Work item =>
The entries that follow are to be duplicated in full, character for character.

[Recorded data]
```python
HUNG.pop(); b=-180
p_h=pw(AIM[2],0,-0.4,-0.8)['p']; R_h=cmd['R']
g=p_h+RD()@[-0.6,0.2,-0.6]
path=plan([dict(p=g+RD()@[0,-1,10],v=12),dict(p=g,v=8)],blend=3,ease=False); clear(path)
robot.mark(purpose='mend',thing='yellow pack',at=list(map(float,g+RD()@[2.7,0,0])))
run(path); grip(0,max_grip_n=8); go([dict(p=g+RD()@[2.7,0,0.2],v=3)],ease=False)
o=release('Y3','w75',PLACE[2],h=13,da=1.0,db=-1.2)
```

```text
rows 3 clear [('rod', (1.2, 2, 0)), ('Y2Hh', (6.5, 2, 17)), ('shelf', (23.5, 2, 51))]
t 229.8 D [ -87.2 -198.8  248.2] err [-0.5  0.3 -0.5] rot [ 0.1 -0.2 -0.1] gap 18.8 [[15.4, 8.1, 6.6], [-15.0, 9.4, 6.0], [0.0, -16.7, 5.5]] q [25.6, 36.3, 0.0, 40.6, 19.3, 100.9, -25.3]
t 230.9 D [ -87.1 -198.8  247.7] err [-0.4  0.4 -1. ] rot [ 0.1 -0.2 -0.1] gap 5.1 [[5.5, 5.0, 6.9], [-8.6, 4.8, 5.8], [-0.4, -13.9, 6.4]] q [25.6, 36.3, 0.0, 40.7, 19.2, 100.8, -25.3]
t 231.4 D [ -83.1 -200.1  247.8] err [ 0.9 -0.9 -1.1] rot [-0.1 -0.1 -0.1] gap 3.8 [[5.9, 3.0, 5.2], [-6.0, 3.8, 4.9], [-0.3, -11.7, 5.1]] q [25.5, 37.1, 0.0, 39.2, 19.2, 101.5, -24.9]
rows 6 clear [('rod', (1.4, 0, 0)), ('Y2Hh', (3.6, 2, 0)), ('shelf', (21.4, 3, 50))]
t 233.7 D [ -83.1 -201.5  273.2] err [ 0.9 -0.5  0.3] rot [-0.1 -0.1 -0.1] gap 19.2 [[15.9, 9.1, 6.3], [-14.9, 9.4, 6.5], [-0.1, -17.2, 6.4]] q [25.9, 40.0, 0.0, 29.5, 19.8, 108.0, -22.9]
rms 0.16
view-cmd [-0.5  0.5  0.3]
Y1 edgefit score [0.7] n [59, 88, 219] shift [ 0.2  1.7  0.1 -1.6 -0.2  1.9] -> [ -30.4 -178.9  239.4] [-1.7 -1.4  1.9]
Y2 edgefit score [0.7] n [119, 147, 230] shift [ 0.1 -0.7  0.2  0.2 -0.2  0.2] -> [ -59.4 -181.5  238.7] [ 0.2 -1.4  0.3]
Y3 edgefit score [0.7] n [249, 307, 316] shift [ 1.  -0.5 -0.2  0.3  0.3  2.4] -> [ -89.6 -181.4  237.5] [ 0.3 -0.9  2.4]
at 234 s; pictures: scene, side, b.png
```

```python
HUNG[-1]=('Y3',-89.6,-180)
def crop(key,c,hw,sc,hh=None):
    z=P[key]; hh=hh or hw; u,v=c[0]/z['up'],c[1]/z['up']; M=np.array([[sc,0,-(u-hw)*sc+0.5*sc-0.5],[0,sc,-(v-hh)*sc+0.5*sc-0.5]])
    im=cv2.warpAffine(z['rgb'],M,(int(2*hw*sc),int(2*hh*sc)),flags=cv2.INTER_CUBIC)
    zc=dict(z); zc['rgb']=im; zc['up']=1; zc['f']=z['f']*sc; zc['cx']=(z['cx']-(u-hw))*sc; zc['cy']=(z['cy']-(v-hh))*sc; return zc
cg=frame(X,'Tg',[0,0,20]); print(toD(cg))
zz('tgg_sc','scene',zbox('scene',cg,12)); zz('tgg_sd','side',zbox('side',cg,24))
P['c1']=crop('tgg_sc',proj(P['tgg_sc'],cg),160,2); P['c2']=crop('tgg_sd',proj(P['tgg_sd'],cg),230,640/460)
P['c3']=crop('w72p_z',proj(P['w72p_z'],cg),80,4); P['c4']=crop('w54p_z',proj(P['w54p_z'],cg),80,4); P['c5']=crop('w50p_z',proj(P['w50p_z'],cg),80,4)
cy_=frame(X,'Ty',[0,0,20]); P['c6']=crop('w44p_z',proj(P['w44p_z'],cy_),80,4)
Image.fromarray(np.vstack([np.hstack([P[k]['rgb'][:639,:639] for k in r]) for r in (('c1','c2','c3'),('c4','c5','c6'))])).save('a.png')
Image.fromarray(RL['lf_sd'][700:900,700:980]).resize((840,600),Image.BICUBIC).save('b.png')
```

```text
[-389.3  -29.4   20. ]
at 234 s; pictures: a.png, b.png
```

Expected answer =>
```python
HUNG.pop(); b=-180
p_h=pw(AIM[2],0,-0.4,-0.8)['p']; R_h=cmd['R']
g=p_h+RD()@[-0.6,0.2,-0.6]
path=plan([dict(p=g+RD()@[0,-1,10],v=12),dict(p=g,v=8)],blend=3,ease=False); clear(path)
robot.mark(purpose='mend',thing='yellow pack',at=list(map(float,g+RD()@[2.7,0,0])))
run(path); grip(0,max_grip_n=8); go([dict(p=g+RD()@[2.7,0,0.2],v=3)],ease=False)
o=release('Y3','w75',PLACE[2],h=13,da=1.0,db=-1.2)
```

```text
rows 3 clear [('rod', (1.2, 2, 0)), ('Y2Hh', (6.5, 2, 17)), ('shelf', (23.5, 2, 51))]
t 229.8 D [ -87.2 -198.8  248.2] err [-0.5  0.3 -0.5] rot [ 0.1 -0.2 -0.1] gap 18.8 [[15.4, 8.1, 6.6], [-15.0, 9.4, 6.0], [0.0, -16.7, 5.5]] q [25.6, 36.3, 0.0, 40.6, 19.3, 100.9, -25.3]
t 230.9 D [ -87.1 -198.8  247.7] err [-0.4  0.4 -1. ] rot [ 0.1 -0.2 -0.1] gap 5.1 [[5.5, 5.0, 6.9], [-8.6, 4.8, 5.8], [-0.4, -13.9, 6.4]] q [25.6, 36.3, 0.0, 40.7, 19.2, 100.8, -25.3]
t 231.4 D [ -83.1 -200.1  247.8] err [ 0.9 -0.9 -1.1] rot [-0.1 -0.1 -0.1] gap 3.8 [[5.9, 3.0, 5.2], [-6.0, 3.8, 4.9], [-0.3, -11.7, 5.1]] q [25.5, 37.1, 0.0, 39.2, 19.2, 101.5, -24.9]
rows 6 clear [('rod', (1.4, 0, 0)), ('Y2Hh', (3.6, 2, 0)), ('shelf', (21.4, 3, 50))]
t 233.7 D [ -83.1 -201.5  273.2] err [ 0.9 -0.5  0.3] rot [-0.1 -0.1 -0.1] gap 19.2 [[15.9, 9.1, 6.3], [-14.9, 9.4, 6.5], [-0.1, -17.2, 6.4]] q [25.9, 40.0, 0.0, 29.5, 19.8, 108.0, -22.9]
rms 0.16
view-cmd [-0.5  0.5  0.3]
Y1 edgefit score [0.7] n [59, 88, 219] shift [ 0.2  1.7  0.1 -1.6 -0.2  1.9] -> [ -30.4 -178.9  239.4] [-1.7 -1.4  1.9]
Y2 edgefit score [0.7] n [119, 147, 230] shift [ 0.1 -0.7  0.2  0.2 -0.2  0.2] -> [ -59.4 -181.5  238.7] [ 0.2 -1.4  0.3]
Y3 edgefit score [0.7] n [249, 307, 316] shift [ 1.  -0.5 -0.2  0.3  0.3  2.4] -> [ -89.6 -181.4  237.5] [ 0.3 -0.9  2.4]
at 234 s; pictures: scene, side, b.png
```

```python
HUNG[-1]=('Y3',-89.6,-180)
def crop(key,c,hw,sc,hh=None):
    z=P[key]; hh=hh or hw; u,v=c[0]/z['up'],c[1]/z['up']; M=np.array([[sc,0,-(u-hw)*sc+0.5*sc-0.5],[0,sc,-(v-hh)*sc+0.5*sc-0.5]])
    im=cv2.warpAffine(z['rgb'],M,(int(2*hw*sc),int(2*hh*sc)),flags=cv2.INTER_CUBIC)
    zc=dict(z); zc['rgb']=im; zc['up']=1; zc['f']=z['f']*sc; zc['cx']=(z['cx']-(u-hw))*sc; zc['cy']=(z['cy']-(v-hh))*sc; return zc
cg=frame(X,'Tg',[0,0,20]); print(toD(cg))
zz('tgg_sc','scene',zbox('scene',cg,12)); zz('tgg_sd','side',zbox('side',cg,24))
P['c1']=crop('tgg_sc',proj(P['tgg_sc'],cg),160,2); P['c2']=crop('tgg_sd',proj(P['tgg_sd'],cg),230,640/460)
P['c3']=crop('w72p_z',proj(P['w72p_z'],cg),80,4); P['c4']=crop('w54p_z',proj(P['w54p_z'],cg),80,4); P['c5']=crop('w50p_z',proj(P['w50p_z'],cg),80,4)
cy_=frame(X,'Ty',[0,0,20]); P['c6']=crop('w44p_z',proj(P['w44p_z'],cy_),80,4)
Image.fromarray(np.vstack([np.hstack([P[k]['rgb'][:639,:639] for k in r]) for r in (('c1','c2','c3'),('c4','c5','c6'))])).save('a.png')
Image.fromarray(RL['lf_sd'][700:900,700:980]).resize((840,600),Image.BICUBIC).save('b.png')
```

```text
[-389.3  -29.4   20. ]
at 234 s; pictures: a.png, b.png
```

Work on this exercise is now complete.